Validation of a novel contact-free heart and respiratory rate monitor
Published in Journal of Medical Engineering & Technology, 2021
Ofer Havakuk, Ben Sadeh, Ilan Merdler, Zeev Zalevsky, Javier Garcia-Monreal, Sagi Polani, Yaron Arbel
A total of 115 subjects completed the study procedures. Mean age was 66 ± 14.6 (range 29–93) with 60% males, 31% obese patients (i.e., BMI > 30 kg/m2, range 17–44) and 56% measured in a chair (Table 1). In addition, the population included 13.3% of patients with an ongoing respiratory condition (of which 7.5% have COPD), 12.5% with abnormal chest shape (including barrel chest deformity; Table S1).
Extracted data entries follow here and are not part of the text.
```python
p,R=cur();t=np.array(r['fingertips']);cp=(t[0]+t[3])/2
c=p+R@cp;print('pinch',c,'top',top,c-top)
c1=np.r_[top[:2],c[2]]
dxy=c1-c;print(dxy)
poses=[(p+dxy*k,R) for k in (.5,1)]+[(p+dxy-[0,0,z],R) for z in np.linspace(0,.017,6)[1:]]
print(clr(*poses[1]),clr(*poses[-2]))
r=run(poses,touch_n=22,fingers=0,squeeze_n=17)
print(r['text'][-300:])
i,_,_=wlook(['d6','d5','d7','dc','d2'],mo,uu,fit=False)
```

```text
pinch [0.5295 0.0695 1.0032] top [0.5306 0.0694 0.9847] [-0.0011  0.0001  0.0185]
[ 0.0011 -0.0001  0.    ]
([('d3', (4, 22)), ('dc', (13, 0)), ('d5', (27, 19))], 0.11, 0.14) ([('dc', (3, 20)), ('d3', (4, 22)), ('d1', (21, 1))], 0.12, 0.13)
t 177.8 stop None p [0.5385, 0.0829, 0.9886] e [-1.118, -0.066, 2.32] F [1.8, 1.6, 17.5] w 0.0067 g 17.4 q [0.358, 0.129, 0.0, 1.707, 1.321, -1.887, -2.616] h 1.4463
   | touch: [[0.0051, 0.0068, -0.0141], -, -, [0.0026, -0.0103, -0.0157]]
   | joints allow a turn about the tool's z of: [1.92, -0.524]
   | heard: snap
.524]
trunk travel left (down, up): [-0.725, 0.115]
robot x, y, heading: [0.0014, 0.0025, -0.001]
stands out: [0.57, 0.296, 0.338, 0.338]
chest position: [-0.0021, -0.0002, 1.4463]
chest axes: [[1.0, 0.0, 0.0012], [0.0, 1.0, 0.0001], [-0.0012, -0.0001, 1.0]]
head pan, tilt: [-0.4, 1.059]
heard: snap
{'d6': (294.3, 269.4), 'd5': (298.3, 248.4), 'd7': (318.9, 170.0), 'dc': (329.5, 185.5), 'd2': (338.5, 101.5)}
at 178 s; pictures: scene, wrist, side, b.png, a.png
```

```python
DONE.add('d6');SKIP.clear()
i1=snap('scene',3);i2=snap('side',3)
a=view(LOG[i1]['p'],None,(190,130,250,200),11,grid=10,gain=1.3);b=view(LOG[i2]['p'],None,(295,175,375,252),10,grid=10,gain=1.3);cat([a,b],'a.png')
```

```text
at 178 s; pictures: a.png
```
Seventy Percent of subjects had relatively bright skin tones, 17.5% with a brown skin tone, and 12.5% with dark skin tones (Tables S2). Subjects’ clothing varied in the type of garment, colour and number of layers. About half of subjects wore an undershirt or T-shirt, 24% wore a hospital gown and 18% wore a dress shirt or blouse, while a few wore sweaters (7%) (Table S3). The vast majority of subjects had only one layer of clothing (77%), though several had two layers (18%) or even three layers (5%). Lastly, 15% of measured subjects had an active arrhythmia during the measurement, of which 3% had atrial fibrillation (Afib). Details of the frequency distribution of medical history entries as evident in subjects’ medical records can be found in supplemental Table S4.